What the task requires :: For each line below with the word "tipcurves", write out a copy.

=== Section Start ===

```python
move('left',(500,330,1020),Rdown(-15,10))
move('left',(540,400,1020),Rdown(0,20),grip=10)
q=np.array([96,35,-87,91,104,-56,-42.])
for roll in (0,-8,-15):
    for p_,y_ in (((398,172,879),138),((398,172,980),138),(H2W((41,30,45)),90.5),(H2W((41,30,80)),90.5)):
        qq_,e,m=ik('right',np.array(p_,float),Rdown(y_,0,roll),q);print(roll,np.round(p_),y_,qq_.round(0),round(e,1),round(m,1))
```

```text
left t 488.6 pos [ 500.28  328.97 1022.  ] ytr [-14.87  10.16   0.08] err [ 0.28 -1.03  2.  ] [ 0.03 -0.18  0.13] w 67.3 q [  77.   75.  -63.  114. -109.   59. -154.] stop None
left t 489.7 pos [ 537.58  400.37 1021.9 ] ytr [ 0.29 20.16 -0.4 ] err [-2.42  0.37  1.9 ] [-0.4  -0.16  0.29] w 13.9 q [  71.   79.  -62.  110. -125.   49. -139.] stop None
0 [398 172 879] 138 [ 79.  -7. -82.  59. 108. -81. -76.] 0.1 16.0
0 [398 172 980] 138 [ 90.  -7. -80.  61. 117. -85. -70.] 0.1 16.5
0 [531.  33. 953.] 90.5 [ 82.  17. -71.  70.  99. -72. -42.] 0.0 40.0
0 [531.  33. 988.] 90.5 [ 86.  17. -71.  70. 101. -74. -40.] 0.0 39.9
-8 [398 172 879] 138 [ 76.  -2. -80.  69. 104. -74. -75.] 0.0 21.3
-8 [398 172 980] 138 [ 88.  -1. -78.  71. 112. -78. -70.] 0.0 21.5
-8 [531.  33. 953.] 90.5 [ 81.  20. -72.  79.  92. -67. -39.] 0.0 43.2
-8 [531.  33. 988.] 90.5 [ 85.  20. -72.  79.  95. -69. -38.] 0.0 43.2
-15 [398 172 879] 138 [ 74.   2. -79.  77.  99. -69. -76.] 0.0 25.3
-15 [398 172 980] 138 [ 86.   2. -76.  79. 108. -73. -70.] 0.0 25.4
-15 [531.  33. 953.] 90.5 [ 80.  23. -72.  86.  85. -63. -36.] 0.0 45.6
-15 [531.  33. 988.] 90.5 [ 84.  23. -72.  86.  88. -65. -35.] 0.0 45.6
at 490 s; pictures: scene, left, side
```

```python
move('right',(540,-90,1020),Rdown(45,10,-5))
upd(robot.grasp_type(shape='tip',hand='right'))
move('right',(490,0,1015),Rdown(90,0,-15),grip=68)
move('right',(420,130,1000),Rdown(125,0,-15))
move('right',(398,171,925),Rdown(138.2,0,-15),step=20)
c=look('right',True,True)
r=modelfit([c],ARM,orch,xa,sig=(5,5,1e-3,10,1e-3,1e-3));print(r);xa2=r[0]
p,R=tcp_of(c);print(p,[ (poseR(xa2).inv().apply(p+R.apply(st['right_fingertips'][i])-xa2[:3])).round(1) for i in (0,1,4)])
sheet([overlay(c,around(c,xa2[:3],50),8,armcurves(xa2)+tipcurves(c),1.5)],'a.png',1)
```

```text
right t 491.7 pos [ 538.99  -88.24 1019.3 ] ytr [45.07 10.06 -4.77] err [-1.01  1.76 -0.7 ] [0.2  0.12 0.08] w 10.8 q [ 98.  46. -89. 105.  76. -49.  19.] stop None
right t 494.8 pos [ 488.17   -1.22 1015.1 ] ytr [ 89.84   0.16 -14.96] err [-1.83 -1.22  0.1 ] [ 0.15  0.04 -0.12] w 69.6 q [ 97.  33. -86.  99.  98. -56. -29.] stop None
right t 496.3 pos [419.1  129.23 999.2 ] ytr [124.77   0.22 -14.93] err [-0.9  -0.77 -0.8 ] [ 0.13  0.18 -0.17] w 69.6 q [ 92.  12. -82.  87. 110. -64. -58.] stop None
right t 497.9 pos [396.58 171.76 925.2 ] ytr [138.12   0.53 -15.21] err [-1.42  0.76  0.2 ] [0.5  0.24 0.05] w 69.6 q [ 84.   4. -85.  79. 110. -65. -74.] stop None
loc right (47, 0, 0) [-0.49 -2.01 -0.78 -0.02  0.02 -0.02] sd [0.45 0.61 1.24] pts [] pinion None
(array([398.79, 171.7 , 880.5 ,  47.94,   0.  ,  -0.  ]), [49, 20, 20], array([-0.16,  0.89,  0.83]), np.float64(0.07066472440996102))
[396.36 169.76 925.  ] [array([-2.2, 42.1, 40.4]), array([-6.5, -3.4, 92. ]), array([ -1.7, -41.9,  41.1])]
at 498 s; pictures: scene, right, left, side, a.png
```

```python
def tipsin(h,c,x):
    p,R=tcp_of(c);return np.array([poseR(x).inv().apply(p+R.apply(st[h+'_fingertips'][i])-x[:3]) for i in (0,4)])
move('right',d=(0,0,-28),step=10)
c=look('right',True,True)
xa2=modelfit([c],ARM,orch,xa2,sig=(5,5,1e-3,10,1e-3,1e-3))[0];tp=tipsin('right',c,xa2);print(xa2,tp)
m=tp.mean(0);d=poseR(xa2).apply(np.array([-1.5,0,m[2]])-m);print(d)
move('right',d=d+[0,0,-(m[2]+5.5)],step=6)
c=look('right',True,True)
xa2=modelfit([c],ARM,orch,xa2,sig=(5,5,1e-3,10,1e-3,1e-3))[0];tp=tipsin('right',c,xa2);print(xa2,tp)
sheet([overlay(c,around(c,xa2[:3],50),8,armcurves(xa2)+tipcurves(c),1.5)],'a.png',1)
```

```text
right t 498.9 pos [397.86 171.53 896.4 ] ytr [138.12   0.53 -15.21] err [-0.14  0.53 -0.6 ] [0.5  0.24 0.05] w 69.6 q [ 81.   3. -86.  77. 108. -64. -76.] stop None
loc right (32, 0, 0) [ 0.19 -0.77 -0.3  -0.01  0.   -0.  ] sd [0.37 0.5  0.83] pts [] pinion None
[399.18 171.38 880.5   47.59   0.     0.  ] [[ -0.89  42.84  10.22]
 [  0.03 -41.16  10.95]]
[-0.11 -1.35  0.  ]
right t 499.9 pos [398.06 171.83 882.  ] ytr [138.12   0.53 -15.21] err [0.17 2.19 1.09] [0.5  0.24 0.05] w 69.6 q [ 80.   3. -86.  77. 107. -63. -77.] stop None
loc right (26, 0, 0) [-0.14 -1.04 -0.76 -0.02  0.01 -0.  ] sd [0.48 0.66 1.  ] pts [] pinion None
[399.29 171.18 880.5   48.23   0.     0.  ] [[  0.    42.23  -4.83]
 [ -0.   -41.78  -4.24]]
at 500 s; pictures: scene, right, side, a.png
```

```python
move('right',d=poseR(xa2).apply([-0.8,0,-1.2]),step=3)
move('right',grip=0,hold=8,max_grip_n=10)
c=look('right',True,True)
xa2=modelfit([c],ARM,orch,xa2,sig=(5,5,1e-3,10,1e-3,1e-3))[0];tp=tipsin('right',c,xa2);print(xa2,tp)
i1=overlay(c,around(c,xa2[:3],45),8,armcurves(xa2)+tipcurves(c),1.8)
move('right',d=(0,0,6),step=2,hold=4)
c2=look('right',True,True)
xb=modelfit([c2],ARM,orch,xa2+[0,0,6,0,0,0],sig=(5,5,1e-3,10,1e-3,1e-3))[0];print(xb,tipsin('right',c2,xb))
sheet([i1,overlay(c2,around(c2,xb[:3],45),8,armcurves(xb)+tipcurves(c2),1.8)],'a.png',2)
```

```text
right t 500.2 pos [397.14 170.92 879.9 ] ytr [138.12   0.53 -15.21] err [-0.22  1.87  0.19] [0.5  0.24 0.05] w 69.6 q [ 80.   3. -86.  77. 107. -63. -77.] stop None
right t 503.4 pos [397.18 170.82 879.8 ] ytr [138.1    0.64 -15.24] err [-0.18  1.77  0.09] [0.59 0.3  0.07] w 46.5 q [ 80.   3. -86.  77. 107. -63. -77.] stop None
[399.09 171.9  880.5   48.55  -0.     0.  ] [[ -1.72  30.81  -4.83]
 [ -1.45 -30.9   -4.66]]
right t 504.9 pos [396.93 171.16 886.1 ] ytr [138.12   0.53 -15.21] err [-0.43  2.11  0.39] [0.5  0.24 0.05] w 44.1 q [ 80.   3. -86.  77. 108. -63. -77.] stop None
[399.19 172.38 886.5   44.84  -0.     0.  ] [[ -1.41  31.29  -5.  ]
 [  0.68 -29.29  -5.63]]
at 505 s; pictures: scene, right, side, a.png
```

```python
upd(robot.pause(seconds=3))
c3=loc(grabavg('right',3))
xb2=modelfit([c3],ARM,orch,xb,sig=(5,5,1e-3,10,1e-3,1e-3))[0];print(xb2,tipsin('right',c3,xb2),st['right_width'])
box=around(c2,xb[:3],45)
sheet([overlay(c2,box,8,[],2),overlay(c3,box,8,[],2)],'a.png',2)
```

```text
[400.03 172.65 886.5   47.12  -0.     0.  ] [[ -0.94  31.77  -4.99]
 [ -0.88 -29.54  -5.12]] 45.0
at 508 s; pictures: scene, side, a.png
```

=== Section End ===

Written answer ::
sheet([overlay(c,around(c,xa2[:3],50),8,armcurves(xa2)+tipcurves(c),1.5)],'a.png',1)
sheet([overlay(c,around(c,xa2[:3],50),8,armcurves(xa2)+tipcurves(c),1.5)],'a.png',1)
i1=overlay(c,around(c,xa2[:3],45),8,armcurves(xa2)+tipcurves(c),1.8)
sheet([i1,overlay(c2,around(c2,xb[:3],45),8,armcurves(xb)+tipcurves(c2),1.8)],'a.png',2)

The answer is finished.